Dylan Lewis: Welcome to Industry Focus, the podcast that dives into a different sector of the stock market every day. It’s Friday, February 8th, and this week’s Discover Weekly has hits from Spotify and Twitter. I’m your host, Dylan Lewis, and I’ve got fool.com‘s tech specialist Evan Niu on Skype. Evan, what’s going on?

Evan Niu: It’s been a hectic week. The kids had a snow day yesterday, their teachers are going on strike next week. I might take a hit to my productivity next week. We’ll see.

Lewis: Hopefully that won’t impact our podcast schedule too much. I make that “Discover Weekly” joke in the intro there because we’re talking about Spotify today. Before we get into the company discussion, what have you been listening to? Anything recently?

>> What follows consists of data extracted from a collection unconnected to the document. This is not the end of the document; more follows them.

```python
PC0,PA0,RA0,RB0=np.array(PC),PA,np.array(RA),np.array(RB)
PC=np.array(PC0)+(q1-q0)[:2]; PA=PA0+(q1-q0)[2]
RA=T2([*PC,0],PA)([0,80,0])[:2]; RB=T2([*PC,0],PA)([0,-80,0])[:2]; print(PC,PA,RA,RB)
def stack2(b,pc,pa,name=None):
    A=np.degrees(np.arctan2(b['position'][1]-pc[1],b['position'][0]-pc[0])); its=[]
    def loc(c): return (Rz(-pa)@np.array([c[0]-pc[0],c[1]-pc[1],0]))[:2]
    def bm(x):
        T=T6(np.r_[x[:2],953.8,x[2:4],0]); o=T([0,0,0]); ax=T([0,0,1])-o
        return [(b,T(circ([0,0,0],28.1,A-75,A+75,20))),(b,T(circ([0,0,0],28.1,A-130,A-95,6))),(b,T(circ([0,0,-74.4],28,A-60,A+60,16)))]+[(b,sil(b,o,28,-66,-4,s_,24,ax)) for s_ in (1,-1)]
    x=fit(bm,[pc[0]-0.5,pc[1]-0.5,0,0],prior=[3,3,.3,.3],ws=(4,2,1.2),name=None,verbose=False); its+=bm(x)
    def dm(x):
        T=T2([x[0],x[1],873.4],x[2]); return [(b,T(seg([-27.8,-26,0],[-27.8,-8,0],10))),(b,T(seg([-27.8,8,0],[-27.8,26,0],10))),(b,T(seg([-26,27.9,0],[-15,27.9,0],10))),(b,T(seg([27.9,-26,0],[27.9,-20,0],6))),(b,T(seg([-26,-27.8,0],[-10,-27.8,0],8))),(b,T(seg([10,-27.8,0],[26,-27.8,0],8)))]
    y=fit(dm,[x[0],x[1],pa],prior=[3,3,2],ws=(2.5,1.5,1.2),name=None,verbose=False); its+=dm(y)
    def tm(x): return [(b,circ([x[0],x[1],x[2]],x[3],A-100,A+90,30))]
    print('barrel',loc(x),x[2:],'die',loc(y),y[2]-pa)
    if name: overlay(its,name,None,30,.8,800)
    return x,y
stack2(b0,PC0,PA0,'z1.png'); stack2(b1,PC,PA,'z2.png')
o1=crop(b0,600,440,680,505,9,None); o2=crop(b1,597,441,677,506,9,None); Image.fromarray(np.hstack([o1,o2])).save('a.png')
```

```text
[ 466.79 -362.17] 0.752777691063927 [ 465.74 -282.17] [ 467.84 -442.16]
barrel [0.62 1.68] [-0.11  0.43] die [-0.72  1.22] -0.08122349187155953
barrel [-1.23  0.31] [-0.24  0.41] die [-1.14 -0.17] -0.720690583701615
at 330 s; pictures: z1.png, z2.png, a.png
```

Niu: I’ve been listening to My Morning Jacket. They’re actually coming to Denver later this year, so I’m going to see them. Also, the lead singer’s solo albums, I’ve been listening to. That’s what I’ve been jamming to lately.

Lewis: Any particular songs you’d recommend for our listeners?

Niu: I honestly don’t remember what the songs are called because I just put it on in the background. I actually use Discover Weekly quite a bit and just have it in the background, or I’ll just put it on shuffle or something. I actually don’t know what most of the songs are. [laughs]

Lewis: I’m a huge fan of Off the Record by My Morning Jacket, for the record. Dan Boyd, man behind the glass, what have you been listening to lately? Any recommendations for our listeners?

Dan Boyd: Yeah, Dylan, I like to listen to a lot of ska and reggae. Lately I’ve been listening to a lot of the Slackers.

Lewis: Oh, that’s right! Yeah, while we were doing the Q&A for the YouTube Live that we did earlier this week, you had some Slackers on, right?

Boyd: Yeah. It’s probably my favorite band.

Lewis: That’s awesome! So, we got the Slackers, we have My Morning Jacket. I will throw out that I’ve been listening to the Smiths quite a bit lately. I was watching this Netflix show, Sex Education.

Boyd: I was going to say, are you feeling OK? The Smiths, sometimes they get pretty dark.

Lewis: [laughs] I’m really into broody music, all right? That’s just kind of where my heart is. But, there’s this Netflix show, Sex Education, which is excellent. Very not safe for family consumption, but a very good show. They featured Asleep by the Smiths, which is an excellent song. If that’s where you’re leaning into things with the weekend, I highly recommend that.

With that, we have our listener weekend playlist onto maybe some actual financial and business results, because that’s why people are listening to this show. [laughs] Evan, you follow this company very closely. You’re a shareholder. What stuck out to you in Spotify’s results?

Niu: I think it was a pretty solid quarter. Quick note, we’re going to mention all these numbers in dollar terms, even though they report in euros. Revenue is up 30% to about $1.7 billion. The user base is still very strong and growing. They added 16 million monthly active users during the quarter. They’re now up to about 207 million. Added nine million Premium subscribers, now at about 96 million total. They added seven million ad-supported free listeners, which is now at about 116 million total. Remember, those numbers don’t add up because there are some Premium subscribers that are actually inactive and do not qualify as monthly active users. This is the No. 1 paid music streaming service in the world. They’re chugging along.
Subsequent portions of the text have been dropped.